Dios mío, todos esos factores están y uno ve la realidad de quienes estamos aquí esta tarde y dices “qué pocos somos”. Alguien escribía, allá por el año 50 ya, que las migraciones (poco después de la II Guerra Mundial) del mundo contemporáneo sólo tenían un paralelo en esas migraciones de la prehistoria que conocemos tan mal. Y hay algo de verdad en ello, no digo que sea todo lo mismo.

Lo cierto es que es un desafío a nuestra humanidad y a nuestra fe. Pero, a nuestra fe como constructora de humanidad.

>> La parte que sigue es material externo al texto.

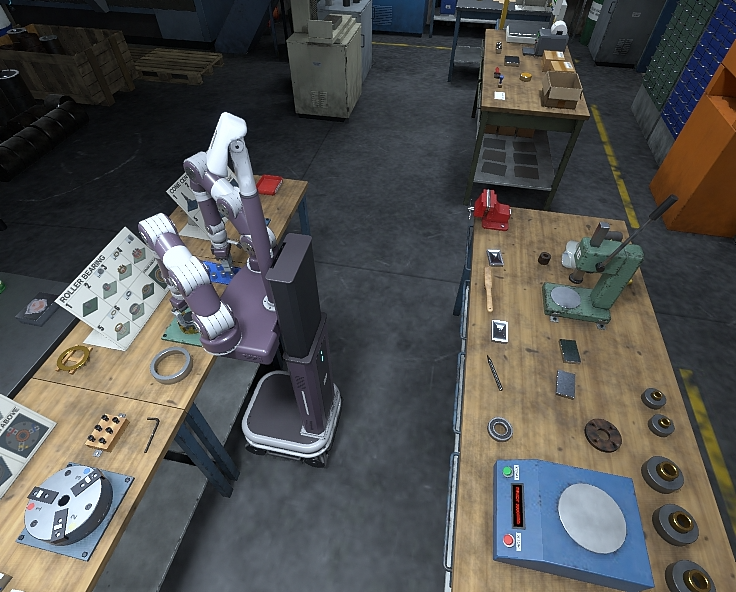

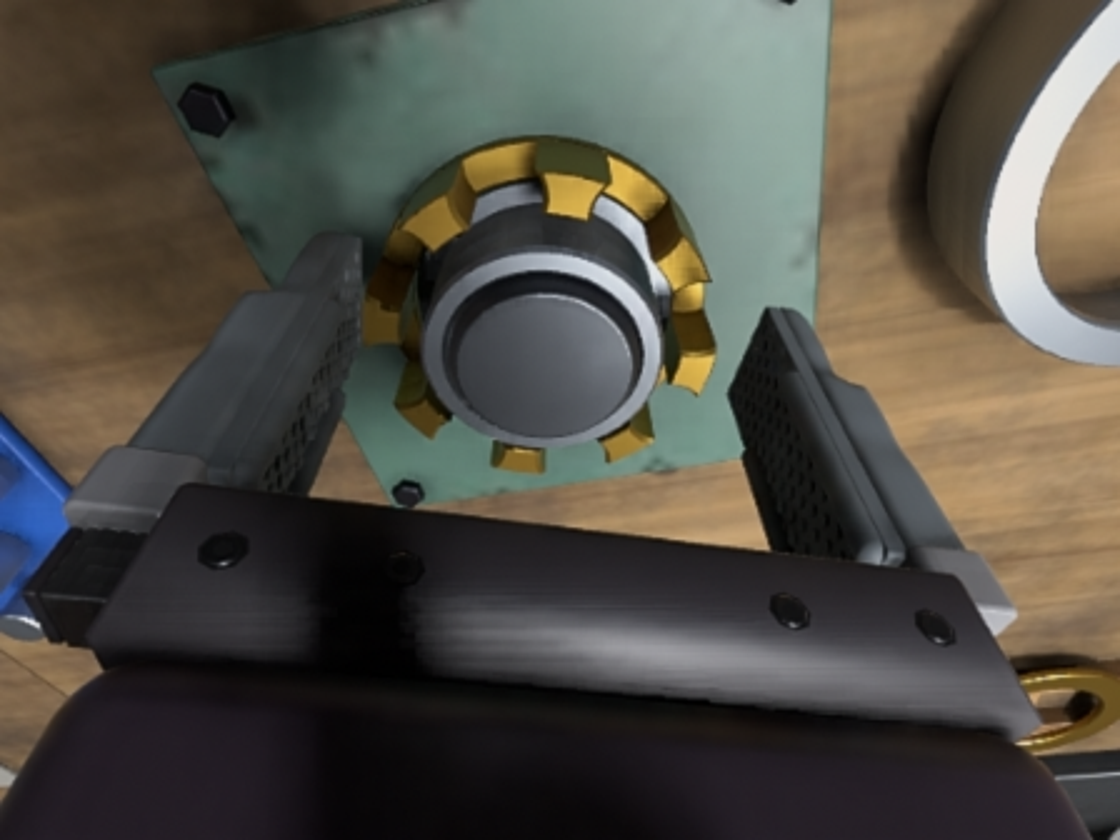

Los seis verbos que el Papa ha pedido que conjuguemos y que habéis puesto aquí delante en los escalones de este altar son verbos que tienen que ver con nuestra forma de relacionarnos, en el fondo con nuestra cultura. Una cultura no es lo que uno aprende en los libros; es un modo de relacionarse entre las personas. Hemos dejado deteriorarse nuestra humanidad, hasta unos niveles verdaderamente pavorosos, creando sociedades anónimas donde a nadie le importa nadie y donde el vecino es ante todo un desconocido. También decía alguien “en el mundo contemporáneo no hay que tener más que dos miedos: conocer al vecino y morir”. Son dos miedos que podemos reconocer perfectamente en los rostros de las personas cuando nos cruzamos por la calle, sobre todo en las “megalópolis”. En ese sentido, Granada no es una ciudad demasiado grande, pero participamos –no poco- de ese estilo de vida de las grandes ciudades, donde no queremos conocernos, donde sólo queremos vivir nuestra vida encapsulados en nosotros mismos y eso nos hace miserables, miserables humanamente con una pobreza que, a lo mejor, no es material, pero que es terrible, porque es la pobreza de la soledad y de la desesperanza.

Mis queridos hermanos, quienes estáis aquí, todos tenemos el deseo de esa humanidad, más verdadera, mejor. Todos tenemos el deseo de acoger sin ningún tipo de límite, a la medida de nuestras fuerzas, a nuestros hermanos que vienen buscando una vida mejor, que vienen habiendo vivido cosas inimaginables en muchos casos y que, sin embargo, son hermanos nuestros, porque todos somos hermanos. El Papa lo dijo en Abu Dabi, e insiste constantemente: “Todos somos hermanos”. Todos tenemos que aprender a tratarnos como hermanos. Todos somos hijos del mismo Dios y la nación, la lengua, la cultura –por así decir-, claro que tiene matices y riquezas propias, que es muy bueno conservar.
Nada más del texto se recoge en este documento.